New analyses from KTH in Stockholm are creating order in the uncertainty that has prevailed for the last four years about how plutonium dioxide, one of the most important radioactive compounds in nuclear waste, behaves when it comes into contact with water. The findings are being published in the latest issue of Nature Materials.
In January 2000 an article was published in the American scientific journal Science. A research team had discovered that plutonium dioxide, PuO2, quite unexpectedly could be transformed by oxidation to form a new stable compound PuO2,27.
This sparked heated discussions and a great deal of uncertainty in the scientific community, since the world was now facing a new radioactive compound with unknown characteristics.

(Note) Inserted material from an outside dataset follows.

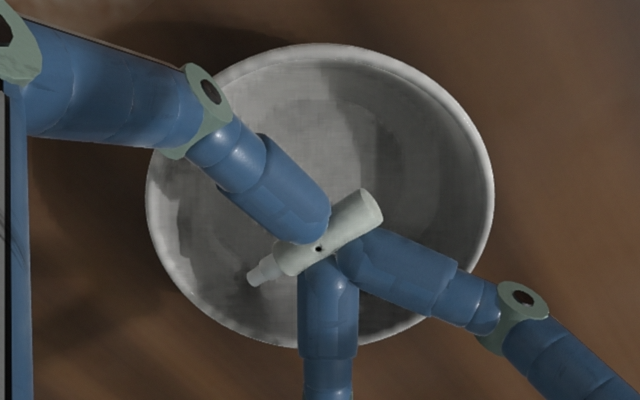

The consequences of this would be that hazardous nuclear waste was probably much more easily soluble in water that was previously thought, and thereby much more unstable. Previous risk assessments were turned on end.

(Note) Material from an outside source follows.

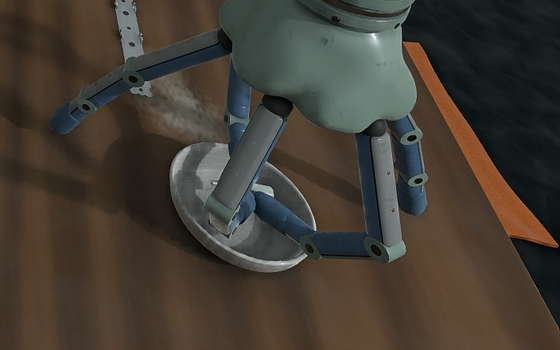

A research team at the Royal Institute of Technology (KTH) in Stockholm, with scientists from KTH, Uppsala University, and a research institute in Budapest were commissioned by SKB, the Swedish Nuclear Fuel and Waste Management Company, to study this. It has taken four years, and advanced calculations have been carried out in order to explain the earlier findings. The results are considered to be of vital importance.

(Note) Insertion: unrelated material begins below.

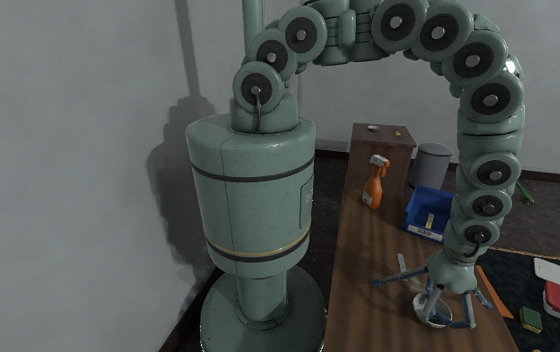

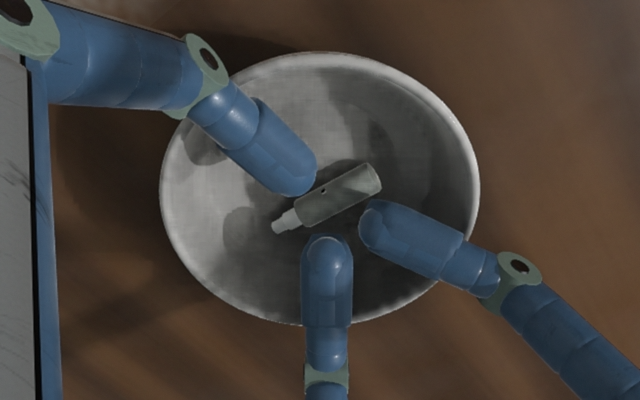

“It’s good news. It seems that this compound PuO2,27, is not stable. It can only be created temporarily under special conditions, which means that there is no reason to revise previous risk analyses. We have filled in a few gaps in our knowledge and found an explanation for the findings of the other scientists,” says Pavel Korzhavyi, a researcher at KTH Materials Science.
The team’s findings are based on computer simulations, and neither Pavel nor his colleagues have been in contact with plutonium.